With our daughter as a bridesmaid, me as an usher, and plenty of other things happening it was always going to be a huge build up to the big day. What also added to the weekend was the fact that my Mum & Dad celebrated 40 years of marriage! I was priveleged to be asked to do a cake for the event (which Mrs H baked and I decorated, with an additional surprise of some chocolate and some jammy cupcakes for good measure). I was also honoured to be asked to lead communion following my parents renewing their wedding vows.

I guess this would be a good point to Congratulate Mr & Mrs Hartley Jr and also to offer huge respect and congrats to the patriarch and matriarch of the Hartley Clan!

It was really rather odd in some ways as on the one hand Mrs H and I were watching two people embark on a journey that we’ve been travelling for the past 12 years, and then we were looking ahead at an inspirational and great example of what love and marriage should be like after so many years. Reflection and Vision in the space of two days, not a bad thing really (tiredness and hectic arrangements aside!)

Being asked to lead the communion on the Sunday was a great blessing for me, and I found myself being given a clear direction straight away. As much for my own memory as anything (although I do hope that you will be blessed by it) I thought I’d share my communion notes below. They’re not polished or honed particularly but represent the outpouring of what I felt God wanted to convey through the act of sharing the bread and wine.

Communion. The most intimate act we can ever know

Communion in the dictionary is defined as: com·mun·ion [kuh-myoon-yuhn]
association; fellowship.
interchange or sharing of thoughts or emotions; intimate communication
They act of sharing, or holding in common; participation.

If there is one overriding theme this weekend, it’s Love.

With my baby brother getting married yesterday, and my parents celebrating 40 years of marriage today, it’s also a weekend of commitment, of promise, of covenant and relationship. It’s a time of intimacy and the wonder and mystery of two becoming one.

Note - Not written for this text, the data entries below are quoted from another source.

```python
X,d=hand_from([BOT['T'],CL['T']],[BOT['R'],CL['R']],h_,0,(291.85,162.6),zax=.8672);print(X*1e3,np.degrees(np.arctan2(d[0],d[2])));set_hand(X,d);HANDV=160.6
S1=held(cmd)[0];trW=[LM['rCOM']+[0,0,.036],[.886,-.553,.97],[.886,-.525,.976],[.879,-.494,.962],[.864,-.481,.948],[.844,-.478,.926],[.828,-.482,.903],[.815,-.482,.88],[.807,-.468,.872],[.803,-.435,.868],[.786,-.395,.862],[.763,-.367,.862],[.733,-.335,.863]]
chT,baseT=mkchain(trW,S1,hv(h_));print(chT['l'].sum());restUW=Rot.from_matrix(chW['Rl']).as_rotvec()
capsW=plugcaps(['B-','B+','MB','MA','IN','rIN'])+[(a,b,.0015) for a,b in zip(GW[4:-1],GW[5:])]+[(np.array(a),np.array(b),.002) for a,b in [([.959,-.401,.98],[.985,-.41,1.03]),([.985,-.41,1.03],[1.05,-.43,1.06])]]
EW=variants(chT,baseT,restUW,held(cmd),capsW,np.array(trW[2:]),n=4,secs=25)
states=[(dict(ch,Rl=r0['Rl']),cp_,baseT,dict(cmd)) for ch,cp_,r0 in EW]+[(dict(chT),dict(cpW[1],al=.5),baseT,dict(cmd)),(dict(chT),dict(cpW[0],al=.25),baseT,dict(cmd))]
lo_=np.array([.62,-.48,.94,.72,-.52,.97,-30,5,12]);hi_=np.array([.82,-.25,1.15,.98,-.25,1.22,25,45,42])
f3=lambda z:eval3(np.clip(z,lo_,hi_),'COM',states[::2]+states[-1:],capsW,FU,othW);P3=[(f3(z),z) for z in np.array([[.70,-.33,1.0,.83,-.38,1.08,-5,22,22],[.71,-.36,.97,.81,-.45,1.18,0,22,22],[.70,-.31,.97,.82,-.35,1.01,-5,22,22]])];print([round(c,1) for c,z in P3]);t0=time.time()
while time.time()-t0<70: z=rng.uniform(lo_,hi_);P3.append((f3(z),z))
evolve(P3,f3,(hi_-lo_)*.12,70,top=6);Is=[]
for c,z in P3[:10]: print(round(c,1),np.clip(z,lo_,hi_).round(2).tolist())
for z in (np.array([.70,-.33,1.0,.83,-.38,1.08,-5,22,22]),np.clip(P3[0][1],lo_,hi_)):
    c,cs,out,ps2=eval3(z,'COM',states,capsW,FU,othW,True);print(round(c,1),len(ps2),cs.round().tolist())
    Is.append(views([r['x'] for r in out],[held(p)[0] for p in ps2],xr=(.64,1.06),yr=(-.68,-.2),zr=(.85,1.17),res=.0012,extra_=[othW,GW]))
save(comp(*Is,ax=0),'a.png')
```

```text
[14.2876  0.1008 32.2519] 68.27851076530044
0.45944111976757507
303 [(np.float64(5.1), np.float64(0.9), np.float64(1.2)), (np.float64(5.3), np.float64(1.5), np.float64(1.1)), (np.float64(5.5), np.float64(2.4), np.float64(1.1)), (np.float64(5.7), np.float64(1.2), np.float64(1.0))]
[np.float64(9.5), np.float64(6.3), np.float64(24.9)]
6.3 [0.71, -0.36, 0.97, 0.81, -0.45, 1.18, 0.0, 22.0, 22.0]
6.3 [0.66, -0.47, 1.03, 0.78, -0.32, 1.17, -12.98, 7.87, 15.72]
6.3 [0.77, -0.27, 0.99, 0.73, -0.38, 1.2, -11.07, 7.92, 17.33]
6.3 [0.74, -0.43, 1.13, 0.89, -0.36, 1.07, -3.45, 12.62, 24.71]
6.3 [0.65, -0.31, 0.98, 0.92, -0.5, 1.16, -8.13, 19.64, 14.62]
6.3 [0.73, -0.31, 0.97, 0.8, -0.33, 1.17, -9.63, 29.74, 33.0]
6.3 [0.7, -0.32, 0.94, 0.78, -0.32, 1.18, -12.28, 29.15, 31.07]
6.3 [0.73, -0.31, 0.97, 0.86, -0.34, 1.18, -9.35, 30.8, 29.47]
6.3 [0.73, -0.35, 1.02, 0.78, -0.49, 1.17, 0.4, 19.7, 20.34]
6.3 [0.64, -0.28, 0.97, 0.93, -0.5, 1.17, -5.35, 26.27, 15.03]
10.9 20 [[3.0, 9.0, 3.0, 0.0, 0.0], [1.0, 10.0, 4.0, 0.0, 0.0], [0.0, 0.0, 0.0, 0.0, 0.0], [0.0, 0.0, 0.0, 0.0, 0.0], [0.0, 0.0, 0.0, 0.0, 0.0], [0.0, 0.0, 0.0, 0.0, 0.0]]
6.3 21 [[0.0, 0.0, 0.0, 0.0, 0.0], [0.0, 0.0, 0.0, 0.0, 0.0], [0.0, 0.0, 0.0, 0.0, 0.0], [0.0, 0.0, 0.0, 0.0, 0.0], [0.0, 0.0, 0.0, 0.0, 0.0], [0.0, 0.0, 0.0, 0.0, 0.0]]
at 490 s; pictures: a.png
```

Our relationship with God takes all of this, and far exceeds what we can fully understand. He is our Father. The Holy Spirit is our companion and guide. Christ is our brother, saviour, Lord and lover of our souls. There’s an intimacy between us and Jesus that exceeds that which those of us who are married share with our other halves.

It goes beyond that though as there is even more to our relationship with Him because, as a church, we are to be the bride of Christ.

The relationship that God the Father, Spirit and Son wants to have with us is so close, so intimate, so complete that it encompasses, and is the ultimate version of, every type of positive relationship that we can have on earth.

Communion is one more expression of that complete devotion towards us. Just as a Bride and Groom give to each other fully, so Jesus is giving fully to us through a piece of bread and a sip of wine. It is a symbol of Jesus, the groom, giving himself completely over to his bride.

Through this simple act the all-embracing relationship with the trinity is demonstrated to us.

1 John 4:10 – THIS IS LOVE: not that we loved God but that He loved us and sent His Son as an atoning sacrifice for our sins.

Jesus, on the night he was betrayed, took some bread. He gave thanks and then he broke it, giving it to the disciples as an act of remembrance. Likewise He took a cup of wine, gave thanks again and passed it to the disciples. The bread to remind us that His body was sacrificed for us, the wine for the blood that was shed as He suffered and died for us all.

That’s love. That’s commitment. That’s intimacy.

As the bread and the cup are brought to you, I pray that you will feel that ultimate and perfect Love coming from heaven. If you don’t feel able to take communion then please let them pass you by – but know that this Love isn’t passing you by and is there for you as much as for anyone.